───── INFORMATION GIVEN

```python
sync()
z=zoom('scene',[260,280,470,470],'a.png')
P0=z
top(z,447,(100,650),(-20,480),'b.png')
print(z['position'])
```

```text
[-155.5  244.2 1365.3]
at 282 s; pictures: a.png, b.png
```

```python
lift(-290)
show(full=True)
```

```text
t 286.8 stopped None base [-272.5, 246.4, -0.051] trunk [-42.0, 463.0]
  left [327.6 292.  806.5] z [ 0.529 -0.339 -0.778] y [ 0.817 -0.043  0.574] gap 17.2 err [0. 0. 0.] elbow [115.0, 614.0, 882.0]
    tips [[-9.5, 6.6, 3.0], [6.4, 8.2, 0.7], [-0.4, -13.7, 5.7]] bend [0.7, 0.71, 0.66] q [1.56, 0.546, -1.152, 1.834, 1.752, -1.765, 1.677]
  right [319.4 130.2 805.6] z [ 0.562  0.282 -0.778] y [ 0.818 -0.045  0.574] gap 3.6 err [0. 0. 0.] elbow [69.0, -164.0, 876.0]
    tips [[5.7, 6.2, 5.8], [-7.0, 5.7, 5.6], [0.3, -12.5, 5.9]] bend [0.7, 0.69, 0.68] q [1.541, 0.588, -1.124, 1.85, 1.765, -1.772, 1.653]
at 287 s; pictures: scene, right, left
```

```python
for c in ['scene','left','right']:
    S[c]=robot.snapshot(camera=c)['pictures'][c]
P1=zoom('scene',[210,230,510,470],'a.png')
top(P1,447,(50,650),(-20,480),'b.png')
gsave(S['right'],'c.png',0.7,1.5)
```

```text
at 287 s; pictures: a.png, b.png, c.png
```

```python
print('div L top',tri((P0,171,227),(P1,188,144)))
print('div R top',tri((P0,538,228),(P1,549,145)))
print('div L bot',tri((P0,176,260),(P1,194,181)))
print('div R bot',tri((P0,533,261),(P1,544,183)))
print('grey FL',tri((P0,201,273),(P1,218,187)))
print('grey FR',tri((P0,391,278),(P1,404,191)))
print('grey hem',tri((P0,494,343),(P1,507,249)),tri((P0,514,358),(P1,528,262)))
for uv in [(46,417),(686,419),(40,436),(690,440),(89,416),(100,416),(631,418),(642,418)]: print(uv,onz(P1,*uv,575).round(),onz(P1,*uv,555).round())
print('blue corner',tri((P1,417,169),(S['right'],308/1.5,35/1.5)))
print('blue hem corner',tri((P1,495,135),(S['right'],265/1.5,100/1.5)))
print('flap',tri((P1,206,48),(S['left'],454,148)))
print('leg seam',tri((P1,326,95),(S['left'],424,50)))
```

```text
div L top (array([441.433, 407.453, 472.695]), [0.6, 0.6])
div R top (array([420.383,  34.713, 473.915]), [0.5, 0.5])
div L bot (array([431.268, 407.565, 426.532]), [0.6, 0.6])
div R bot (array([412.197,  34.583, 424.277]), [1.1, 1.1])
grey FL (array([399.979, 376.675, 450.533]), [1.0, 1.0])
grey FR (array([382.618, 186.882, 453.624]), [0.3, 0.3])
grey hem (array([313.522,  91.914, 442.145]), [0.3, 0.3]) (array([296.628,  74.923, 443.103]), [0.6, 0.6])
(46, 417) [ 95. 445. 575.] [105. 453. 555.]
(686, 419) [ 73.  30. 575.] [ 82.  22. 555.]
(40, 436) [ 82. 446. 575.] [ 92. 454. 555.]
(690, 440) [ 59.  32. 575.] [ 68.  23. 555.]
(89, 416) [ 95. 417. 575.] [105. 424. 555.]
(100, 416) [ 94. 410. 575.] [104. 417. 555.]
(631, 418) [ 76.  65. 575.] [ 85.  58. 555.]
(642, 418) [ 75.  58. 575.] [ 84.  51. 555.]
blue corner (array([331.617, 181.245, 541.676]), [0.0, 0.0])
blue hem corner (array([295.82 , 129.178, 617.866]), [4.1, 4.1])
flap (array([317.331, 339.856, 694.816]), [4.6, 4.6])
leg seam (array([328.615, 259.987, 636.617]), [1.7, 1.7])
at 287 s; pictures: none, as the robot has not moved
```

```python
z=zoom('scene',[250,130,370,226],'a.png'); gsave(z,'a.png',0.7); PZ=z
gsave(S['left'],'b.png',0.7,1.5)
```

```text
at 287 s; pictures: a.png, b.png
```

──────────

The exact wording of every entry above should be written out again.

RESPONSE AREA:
```python
sync()
z=zoom('scene',[260,280,470,470],'a.png')
P0=z
top(z,447,(100,650),(-20,480),'b.png')
print(z['position'])
```

```text
[-155.5  244.2 1365.3]
at 282 s; pictures: a.png, b.png
```

```python
lift(-290)
show(full=True)
```

```text
t 286.8 stopped None base [-272.5, 246.4, -0.051] trunk [-42.0, 463.0]
  left [327.6 292.  806.5] z [ 0.529 -0.339 -0.778] y [ 0.817 -0.043  0.574] gap 17.2 err [0. 0. 0.] elbow [115.0, 614.0, 882.0]
    tips [[-9.5, 6.6, 3.0], [6.4, 8.2, 0.7], [-0.4, -13.7, 5.7]] bend [0.7, 0.71, 0.66] q [1.56, 0.546, -1.152, 1.834, 1.752, -1.765, 1.677]
  right [319.4 130.2 805.6] z [ 0.562  0.282 -0.778] y [ 0.818 -0.045  0.574] gap 3.6 err [0. 0. 0.] elbow [69.0, -164.0, 876.0]
    tips [[5.7, 6.2, 5.8], [-7.0, 5.7, 5.6], [0.3, -12.5, 5.9]] bend [0.7, 0.69, 0.68] q [1.541, 0.588, -1.124, 1.85, 1.765, -1.772, 1.653]
at 287 s; pictures: scene, right, left
```

```python
for c in ['scene','left','right']:
    S[c]=robot.snapshot(camera=c)['pictures'][c]
P1=zoom('scene',[210,230,510,470],'a.png')
top(P1,447,(50,650),(-20,480),'b.png')
gsave(S['right'],'c.png',0.7,1.5)
```

```text
at 287 s; pictures: a.png, b.png, c.png
```

```python
print('div L top',tri((P0,171,227),(P1,188,144)))
print('div R top',tri((P0,538,228),(P1,549,145)))
print('div L bot',tri((P0,176,260),(P1,194,181)))
print('div R bot',tri((P0,533,261),(P1,544,183)))
print('grey FL',tri((P0,201,273),(P1,218,187)))
print('grey FR',tri((P0,391,278),(P1,404,191)))
print('grey hem',tri((P0,494,343),(P1,507,249)),tri((P0,514,358),(P1,528,262)))
for uv in [(46,417),(686,419),(40,436),(690,440),(89,416),(100,416),(631,418),(642,418)]: print(uv,onz(P1,*uv,575).round(),onz(P1,*uv,555).round())
print('blue corner',tri((P1,417,169),(S['right'],308/1.5,35/1.5)))
print('blue hem corner',tri((P1,495,135),(S['right'],265/1.5,100/1.5)))
print('flap',tri((P1,206,48),(S['left'],454,148)))
print('leg seam',tri((P1,326,95),(S['left'],424,50)))
```

```text
div L top (array([441.433, 407.453, 472.695]), [0.6, 0.6])
div R top (array([420.383,  34.713, 473.915]), [0.5, 0.5])
div L bot (array([431.268, 407.565, 426.532]), [0.6, 0.6])
div R bot (array([412.197,  34.583, 424.277]), [1.1, 1.1])
grey FL (array([399.979, 376.675, 450.533]), [1.0, 1.0])
grey FR (array([382.618, 186.882, 453.624]), [0.3, 0.3])
grey hem (array([313.522,  91.914, 442.145]), [0.3, 0.3]) (array([296.628,  74.923, 443.103]), [0.6, 0.6])
(46, 417) [ 95. 445. 575.] [105. 453. 555.]
(686, 419) [ 73.  30. 575.] [ 82.  22. 555.]
(40, 436) [ 82. 446. 575.] [ 92. 454. 555.]
(690, 440) [ 59.  32. 575.] [ 68.  23. 555.]
(89, 416) [ 95. 417. 575.] [105. 424. 555.]
(100, 416) [ 94. 410. 575.] [104. 417. 555.]
(631, 418) [ 76.  65. 575.] [ 85.  58. 555.]
(642, 418) [ 75.  58. 575.] [ 84.  51. 555.]
blue corner (array([331.617, 181.245, 541.676]), [0.0, 0.0])
blue hem corner (array([295.82 , 129.178, 617.866]), [4.1, 4.1])
flap (array([317.331, 339.856, 694.816]), [4.6, 4.6])
leg seam (array([328.615, 259.987, 636.617]), [1.7, 1.7])
at 287 s; pictures: none, as the robot has not moved
```

```python
z=zoom('scene',[250,130,370,226],'a.png'); gsave(z,'a.png',0.7); PZ=z
gsave(S['left'],'b.png',0.7,1.5)
```

```text
at 287 s; pictures: a.png, b.png
```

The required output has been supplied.